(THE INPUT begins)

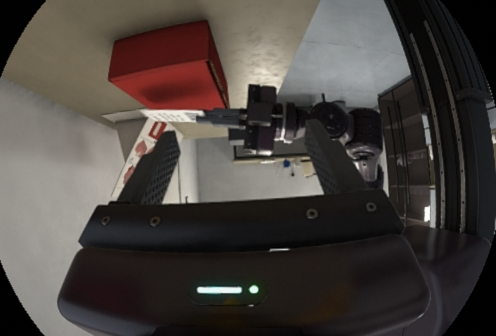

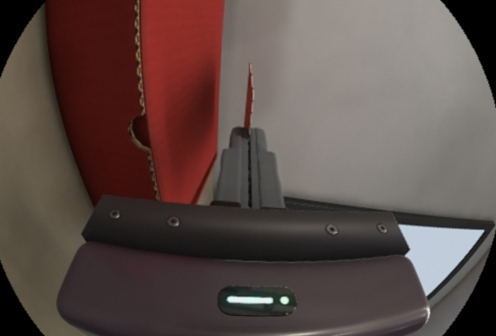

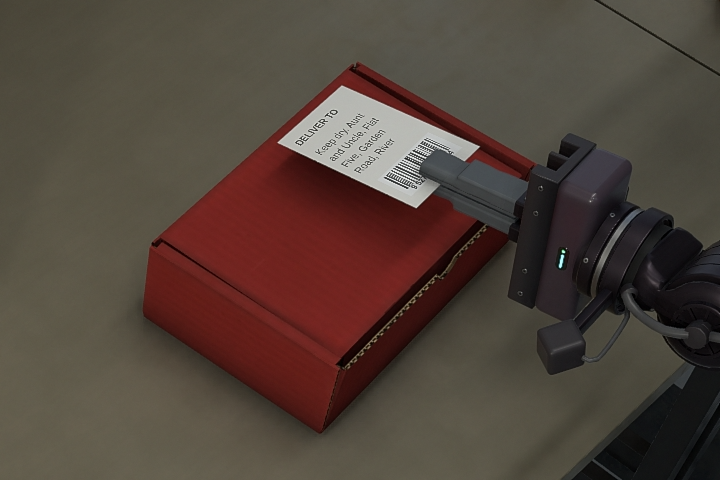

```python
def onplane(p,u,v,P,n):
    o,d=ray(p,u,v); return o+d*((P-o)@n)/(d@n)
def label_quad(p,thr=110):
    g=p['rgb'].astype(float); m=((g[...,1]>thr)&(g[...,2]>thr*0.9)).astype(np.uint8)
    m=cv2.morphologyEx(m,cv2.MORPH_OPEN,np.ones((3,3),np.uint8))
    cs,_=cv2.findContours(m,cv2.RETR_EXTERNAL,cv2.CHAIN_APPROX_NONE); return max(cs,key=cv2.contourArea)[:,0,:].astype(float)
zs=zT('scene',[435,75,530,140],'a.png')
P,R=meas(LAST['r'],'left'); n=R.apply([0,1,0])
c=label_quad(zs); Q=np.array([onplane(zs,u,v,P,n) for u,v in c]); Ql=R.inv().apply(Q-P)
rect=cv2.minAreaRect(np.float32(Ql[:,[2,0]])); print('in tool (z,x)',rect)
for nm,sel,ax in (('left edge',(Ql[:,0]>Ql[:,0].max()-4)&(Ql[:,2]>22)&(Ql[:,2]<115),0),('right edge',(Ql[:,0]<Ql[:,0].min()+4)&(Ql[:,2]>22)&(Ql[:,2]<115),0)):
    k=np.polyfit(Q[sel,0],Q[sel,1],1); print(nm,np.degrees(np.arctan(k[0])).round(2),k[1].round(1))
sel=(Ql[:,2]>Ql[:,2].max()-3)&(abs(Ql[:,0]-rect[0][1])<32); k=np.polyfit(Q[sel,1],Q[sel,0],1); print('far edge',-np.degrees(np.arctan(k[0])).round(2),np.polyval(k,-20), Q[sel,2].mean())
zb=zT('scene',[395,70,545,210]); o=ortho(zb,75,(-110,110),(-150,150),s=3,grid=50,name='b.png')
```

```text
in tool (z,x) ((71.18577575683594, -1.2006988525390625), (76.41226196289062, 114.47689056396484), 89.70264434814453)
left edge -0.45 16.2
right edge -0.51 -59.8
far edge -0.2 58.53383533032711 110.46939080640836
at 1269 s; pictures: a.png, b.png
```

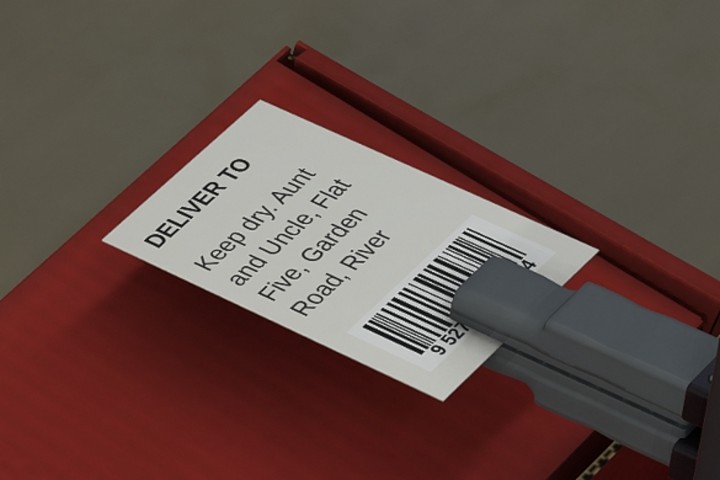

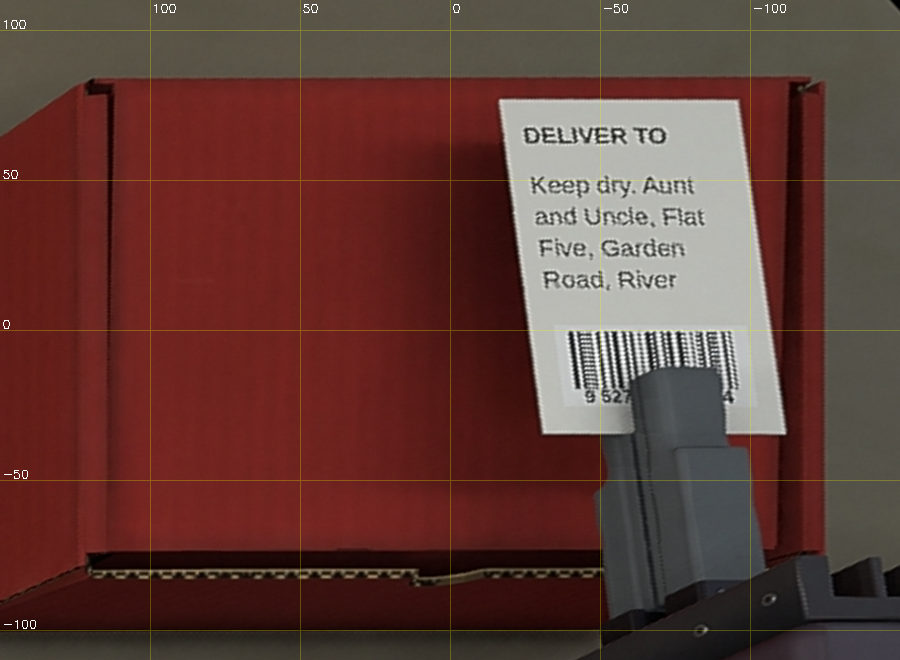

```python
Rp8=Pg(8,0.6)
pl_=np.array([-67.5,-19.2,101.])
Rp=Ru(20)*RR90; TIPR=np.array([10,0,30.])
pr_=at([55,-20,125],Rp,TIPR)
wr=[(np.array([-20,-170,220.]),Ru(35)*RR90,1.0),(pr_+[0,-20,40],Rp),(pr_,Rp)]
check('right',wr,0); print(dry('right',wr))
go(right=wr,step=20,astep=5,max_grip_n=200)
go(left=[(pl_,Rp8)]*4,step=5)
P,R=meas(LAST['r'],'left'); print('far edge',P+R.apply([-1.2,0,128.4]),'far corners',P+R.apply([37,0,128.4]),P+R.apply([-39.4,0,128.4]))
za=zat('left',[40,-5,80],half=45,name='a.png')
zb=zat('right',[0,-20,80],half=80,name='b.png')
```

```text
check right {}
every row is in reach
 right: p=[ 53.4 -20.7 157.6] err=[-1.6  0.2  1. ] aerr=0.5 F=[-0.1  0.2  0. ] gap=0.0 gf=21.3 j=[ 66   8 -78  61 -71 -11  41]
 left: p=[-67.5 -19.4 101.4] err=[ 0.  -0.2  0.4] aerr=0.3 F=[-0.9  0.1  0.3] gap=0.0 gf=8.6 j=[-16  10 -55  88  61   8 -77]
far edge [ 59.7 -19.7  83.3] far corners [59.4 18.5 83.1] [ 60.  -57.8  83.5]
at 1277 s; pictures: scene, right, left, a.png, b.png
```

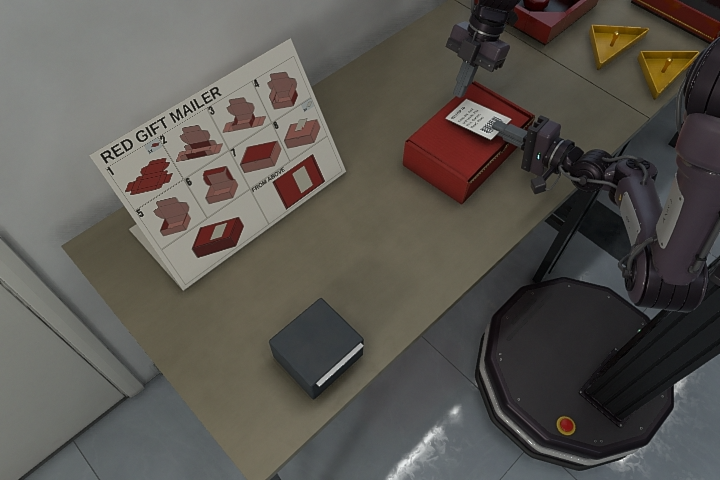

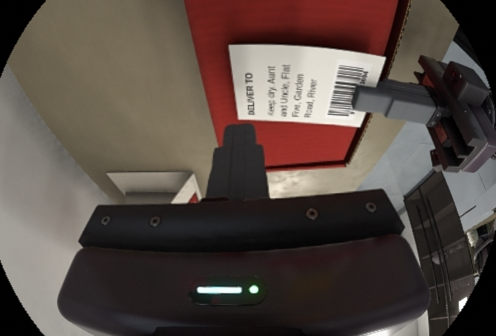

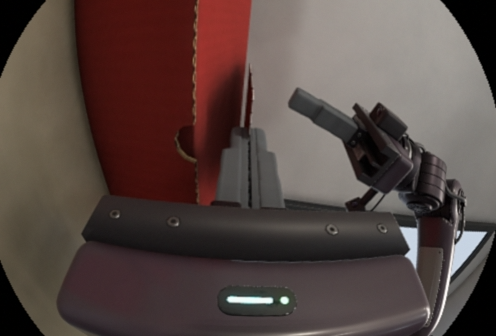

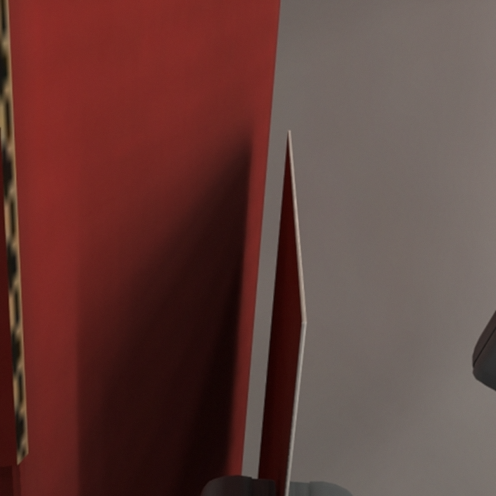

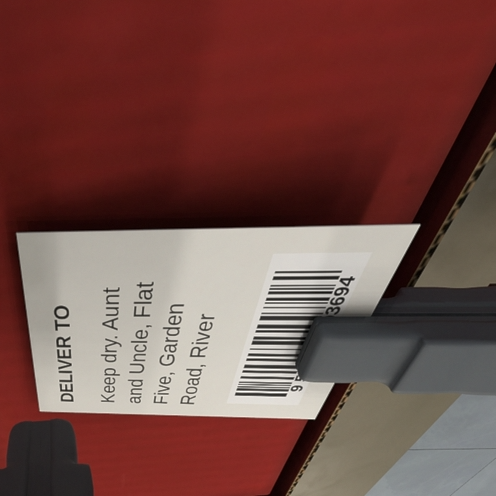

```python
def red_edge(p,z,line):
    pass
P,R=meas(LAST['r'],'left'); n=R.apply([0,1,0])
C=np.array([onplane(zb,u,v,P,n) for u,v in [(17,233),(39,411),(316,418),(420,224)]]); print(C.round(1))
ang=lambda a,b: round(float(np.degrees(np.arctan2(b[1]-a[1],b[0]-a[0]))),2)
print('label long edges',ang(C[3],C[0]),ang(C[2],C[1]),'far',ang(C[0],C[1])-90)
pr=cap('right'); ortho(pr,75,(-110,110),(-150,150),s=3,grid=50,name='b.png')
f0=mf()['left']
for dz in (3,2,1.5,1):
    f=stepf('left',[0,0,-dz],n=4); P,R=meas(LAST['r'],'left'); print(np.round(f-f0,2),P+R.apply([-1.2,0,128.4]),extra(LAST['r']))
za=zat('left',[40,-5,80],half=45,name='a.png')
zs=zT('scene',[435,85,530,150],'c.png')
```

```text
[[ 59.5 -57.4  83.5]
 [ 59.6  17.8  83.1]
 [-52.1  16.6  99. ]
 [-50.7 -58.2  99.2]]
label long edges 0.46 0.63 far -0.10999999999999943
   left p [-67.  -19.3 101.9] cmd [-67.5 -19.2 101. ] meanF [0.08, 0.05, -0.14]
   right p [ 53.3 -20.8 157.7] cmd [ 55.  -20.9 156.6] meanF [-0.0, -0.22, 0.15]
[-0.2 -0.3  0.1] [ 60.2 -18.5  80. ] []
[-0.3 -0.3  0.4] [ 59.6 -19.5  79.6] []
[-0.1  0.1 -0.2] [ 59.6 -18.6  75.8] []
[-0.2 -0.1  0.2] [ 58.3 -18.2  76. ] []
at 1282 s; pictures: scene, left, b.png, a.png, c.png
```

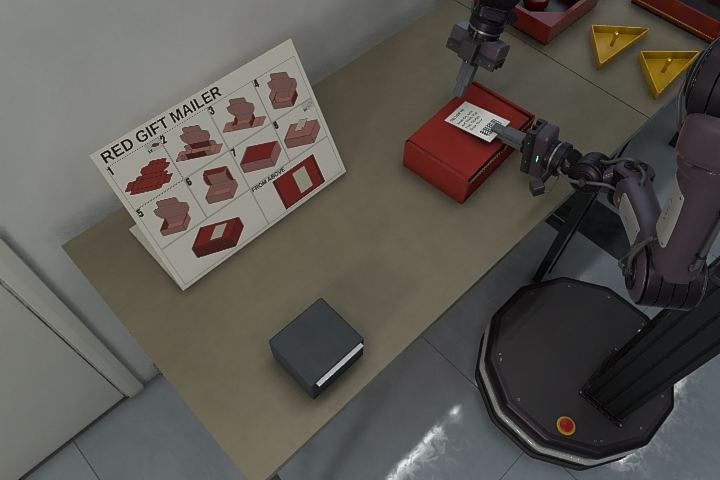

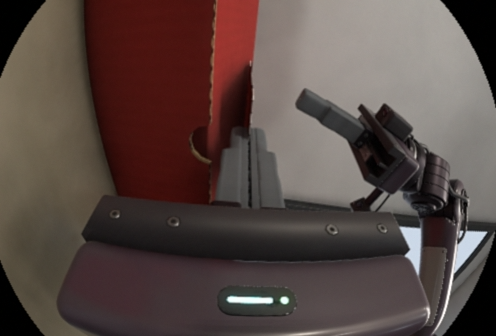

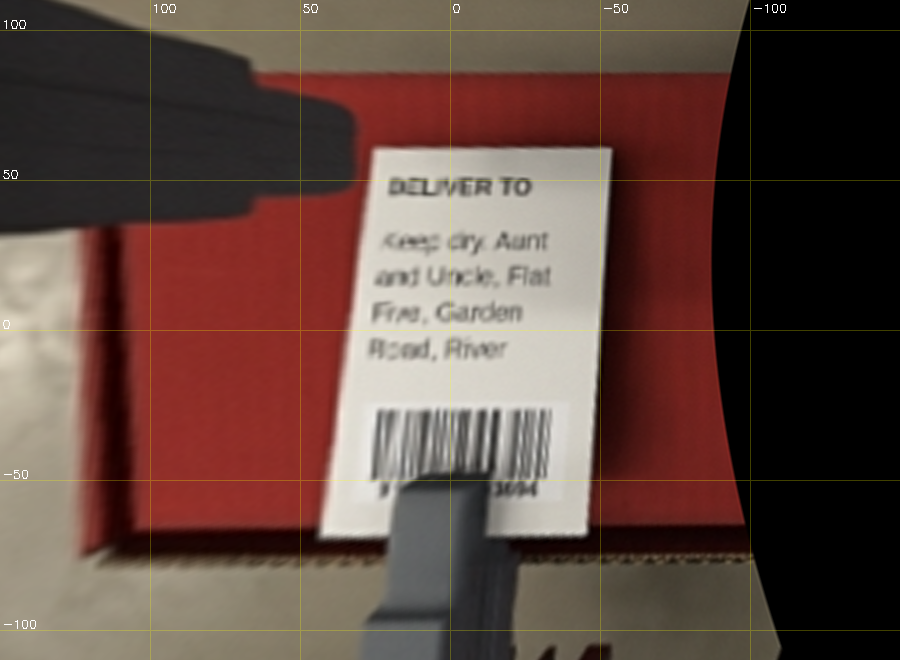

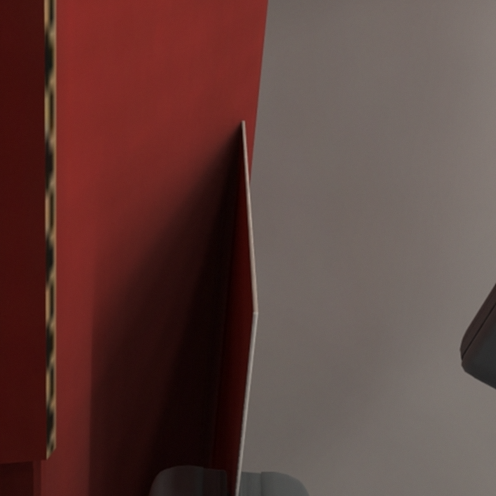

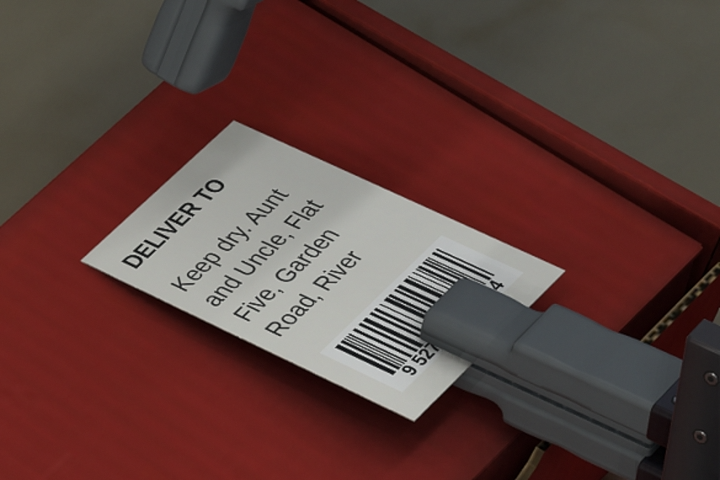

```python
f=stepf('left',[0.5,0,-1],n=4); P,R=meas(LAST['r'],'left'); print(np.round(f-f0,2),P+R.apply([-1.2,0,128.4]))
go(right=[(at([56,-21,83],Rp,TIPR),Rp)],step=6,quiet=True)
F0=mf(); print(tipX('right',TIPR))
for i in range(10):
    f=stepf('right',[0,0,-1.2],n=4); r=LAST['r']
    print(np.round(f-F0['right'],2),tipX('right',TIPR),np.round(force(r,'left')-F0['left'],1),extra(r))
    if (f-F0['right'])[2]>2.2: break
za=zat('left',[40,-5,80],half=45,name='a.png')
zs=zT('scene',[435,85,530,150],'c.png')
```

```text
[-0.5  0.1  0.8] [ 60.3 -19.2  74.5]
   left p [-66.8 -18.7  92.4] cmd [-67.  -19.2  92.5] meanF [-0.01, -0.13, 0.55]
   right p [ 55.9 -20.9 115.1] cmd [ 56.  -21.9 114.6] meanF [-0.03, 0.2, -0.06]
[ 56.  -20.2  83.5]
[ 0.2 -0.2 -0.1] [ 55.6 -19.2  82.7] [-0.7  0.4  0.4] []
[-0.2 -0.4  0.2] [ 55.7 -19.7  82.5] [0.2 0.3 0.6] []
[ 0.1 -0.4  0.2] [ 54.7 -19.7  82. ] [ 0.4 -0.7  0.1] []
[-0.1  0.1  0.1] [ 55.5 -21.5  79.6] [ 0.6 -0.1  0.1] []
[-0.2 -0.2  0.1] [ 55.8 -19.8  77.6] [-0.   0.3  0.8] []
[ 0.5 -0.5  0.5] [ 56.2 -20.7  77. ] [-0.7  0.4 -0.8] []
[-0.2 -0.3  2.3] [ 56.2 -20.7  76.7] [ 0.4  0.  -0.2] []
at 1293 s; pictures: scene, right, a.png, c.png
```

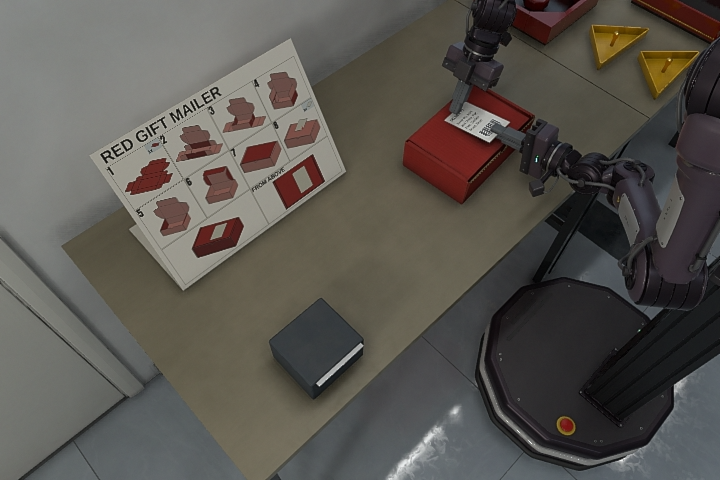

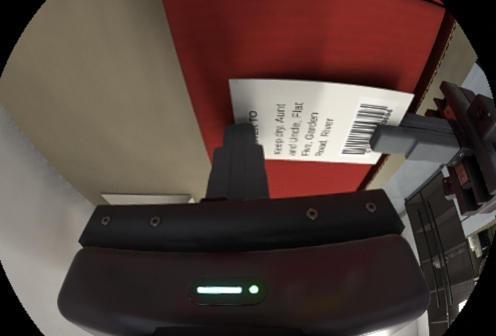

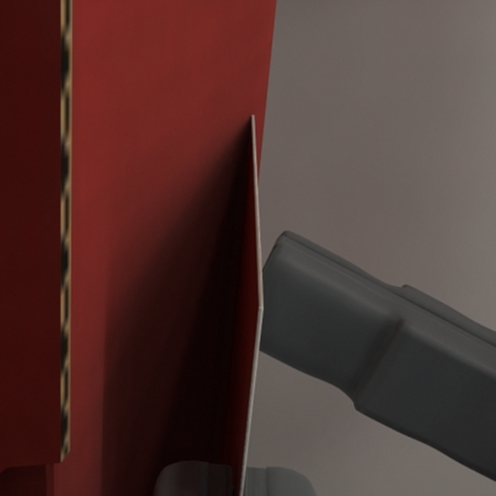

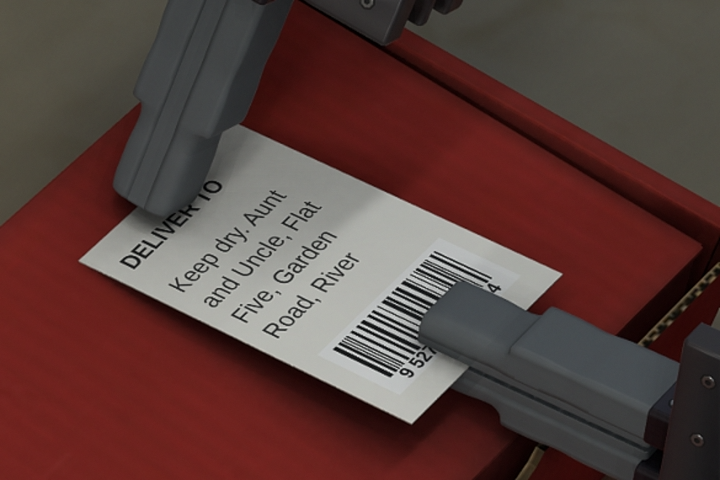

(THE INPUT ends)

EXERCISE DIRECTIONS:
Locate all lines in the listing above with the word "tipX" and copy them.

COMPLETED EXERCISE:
F0=mf(); print(tipX('right',TIPR))
    print(np.round(f-F0['right'],2),tipX('right',TIPR),np.round(force(r,'left')-F0['left'],1),extra(r))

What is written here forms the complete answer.